Depuis le paradis où il jouit du repos éternel, il est certain que Jean Stablinsky garde des vues sur l’enfer. Son enfer. Celui qu’il a contribué à fabriquer, à forger et à durcir. L’enfer du Nord. Lui l’immigré d’originaire polonaise, le fils de veuve et gamin de la houille, en connait quelque chose. Condamné à la mine par destin social, à ces journées sans soleil et cette vie sans bonheur, il s’en est sorti en battant le pavé. Habitué à s’épuiser pour vivre, à se battre pour survivre, il a fait de cet enfer son salut. Blanc comme un ver au matin, noir comme la suie au soir, il a fait de cette métamorphose le trait d’union de ses deux carrières : celles de coureur et de mineur. Aujourd’hui, il en a retrouvé les couleurs.

Pluie et boue au rendez-vous

Plus de 900 jours après sa dernière édition, Paris-Roubaix a fait son retour par la grande porte. La très grande porte. Le portail de l’Histoire par l’allée de la légende. En offrant à ses participants et téléspectateurs un décor automnal, il a envenimé tous ses pièges et trempé ses secteurs. Ce matin, à Compiègne, une pluie diluvienne a fait office de bienvenu aux coureurs, signant-là sa première apparition depuis 2002, et la victoire du grand Johan Museeuw. De ce dernier sacre du flandrien, il ne reste évidemment aucun survivant dans le peloton. Tous s’apprêtent à découvrir l’effet du pavé mouillé.

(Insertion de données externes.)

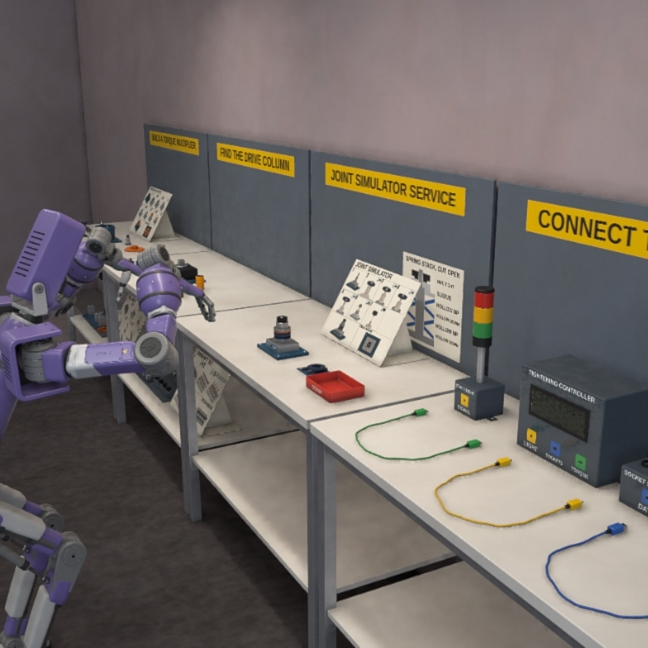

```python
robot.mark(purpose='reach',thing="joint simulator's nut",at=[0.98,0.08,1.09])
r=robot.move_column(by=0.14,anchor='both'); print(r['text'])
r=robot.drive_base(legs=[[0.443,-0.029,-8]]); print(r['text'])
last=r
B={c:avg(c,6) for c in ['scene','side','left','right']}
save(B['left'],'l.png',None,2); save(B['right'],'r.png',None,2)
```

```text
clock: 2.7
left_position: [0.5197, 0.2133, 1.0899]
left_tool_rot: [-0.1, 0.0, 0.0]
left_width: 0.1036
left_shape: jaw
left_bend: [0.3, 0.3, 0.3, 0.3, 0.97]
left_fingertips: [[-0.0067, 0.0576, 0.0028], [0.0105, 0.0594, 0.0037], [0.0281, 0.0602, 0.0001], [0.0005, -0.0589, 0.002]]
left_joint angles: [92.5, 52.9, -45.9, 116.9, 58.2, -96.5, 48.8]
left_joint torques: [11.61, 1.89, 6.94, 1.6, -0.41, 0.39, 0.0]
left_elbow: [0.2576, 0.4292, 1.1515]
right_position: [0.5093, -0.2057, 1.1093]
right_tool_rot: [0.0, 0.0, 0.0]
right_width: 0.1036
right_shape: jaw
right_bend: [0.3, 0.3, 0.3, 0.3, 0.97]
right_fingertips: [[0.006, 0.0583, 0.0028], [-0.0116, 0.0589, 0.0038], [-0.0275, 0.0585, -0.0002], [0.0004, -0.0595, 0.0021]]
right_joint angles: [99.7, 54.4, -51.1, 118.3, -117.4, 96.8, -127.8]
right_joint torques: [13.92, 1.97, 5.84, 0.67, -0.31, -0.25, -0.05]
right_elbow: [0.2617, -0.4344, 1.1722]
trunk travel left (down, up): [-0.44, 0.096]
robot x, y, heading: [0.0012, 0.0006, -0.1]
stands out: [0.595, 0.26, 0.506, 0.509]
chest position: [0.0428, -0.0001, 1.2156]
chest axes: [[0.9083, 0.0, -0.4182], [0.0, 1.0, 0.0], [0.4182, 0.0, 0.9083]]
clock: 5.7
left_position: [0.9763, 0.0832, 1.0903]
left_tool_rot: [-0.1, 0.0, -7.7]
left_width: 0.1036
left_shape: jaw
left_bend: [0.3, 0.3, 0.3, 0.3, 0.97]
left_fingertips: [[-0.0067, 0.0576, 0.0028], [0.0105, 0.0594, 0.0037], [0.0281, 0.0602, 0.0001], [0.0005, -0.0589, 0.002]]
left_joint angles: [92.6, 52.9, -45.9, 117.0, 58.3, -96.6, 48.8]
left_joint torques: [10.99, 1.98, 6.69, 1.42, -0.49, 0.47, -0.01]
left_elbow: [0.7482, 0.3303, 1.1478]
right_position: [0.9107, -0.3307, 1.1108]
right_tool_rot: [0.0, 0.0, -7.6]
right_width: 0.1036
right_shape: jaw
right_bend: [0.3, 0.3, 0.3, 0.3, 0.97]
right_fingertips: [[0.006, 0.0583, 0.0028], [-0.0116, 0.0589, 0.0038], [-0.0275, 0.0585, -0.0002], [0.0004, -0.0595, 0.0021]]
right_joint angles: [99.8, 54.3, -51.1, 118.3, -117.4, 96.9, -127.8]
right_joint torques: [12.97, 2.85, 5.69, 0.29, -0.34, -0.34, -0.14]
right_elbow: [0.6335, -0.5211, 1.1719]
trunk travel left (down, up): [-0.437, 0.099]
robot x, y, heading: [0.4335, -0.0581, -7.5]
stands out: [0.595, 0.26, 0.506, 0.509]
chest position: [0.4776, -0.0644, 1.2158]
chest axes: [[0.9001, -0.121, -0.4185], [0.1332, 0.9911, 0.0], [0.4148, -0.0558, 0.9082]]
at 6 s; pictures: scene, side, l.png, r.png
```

D’ailleurs, il n’a même pas fallu les atteindre pour que la bataille s’entame, avec faits d’armes et drames. Si un coup à trois avec Matteo Trentin (UAE Team-Emirates), Edward Theuns (Bahrein-Merida) et Max Kanter (Team DSM) prit momentanément les devants, ce fut un groupe d’une trentaine de bonhommes qui réussit sa fugue après 50 bornes de lutte. Parmi eux figure le jeune Florian Vermeersch (Lotto-Soudal) ou encore un certain Gianni Moscon (INEOS-Grenadiers). La cavale dure et se prolonge, au gré des chutes, crevaisons et défaillances effritant la tête de la course. Dès le premier secteur pavé, de Troiville à Inchy, les moins à l’aise se font immédiatement distancer, à l’instar de l’expérimenté Imanol Erviti (Movistar), découvrant qu’il déteste autant les pavés humides qu’il les aime secs. Secoué par le fracas des pierres et l’impact des gouttes, ce groupe ne tarde pas à se scinder et laisser l’impressionnant Luke Rowe (INEOS-Grenadiers) emmener avec lui Max Walscheid (Team Qhubeka NextHash), Florian Vermeersch et Nils Eekhoff (Team DSM). La malchance (ou la maladresse) élimine par la suite les deux premiers nommés.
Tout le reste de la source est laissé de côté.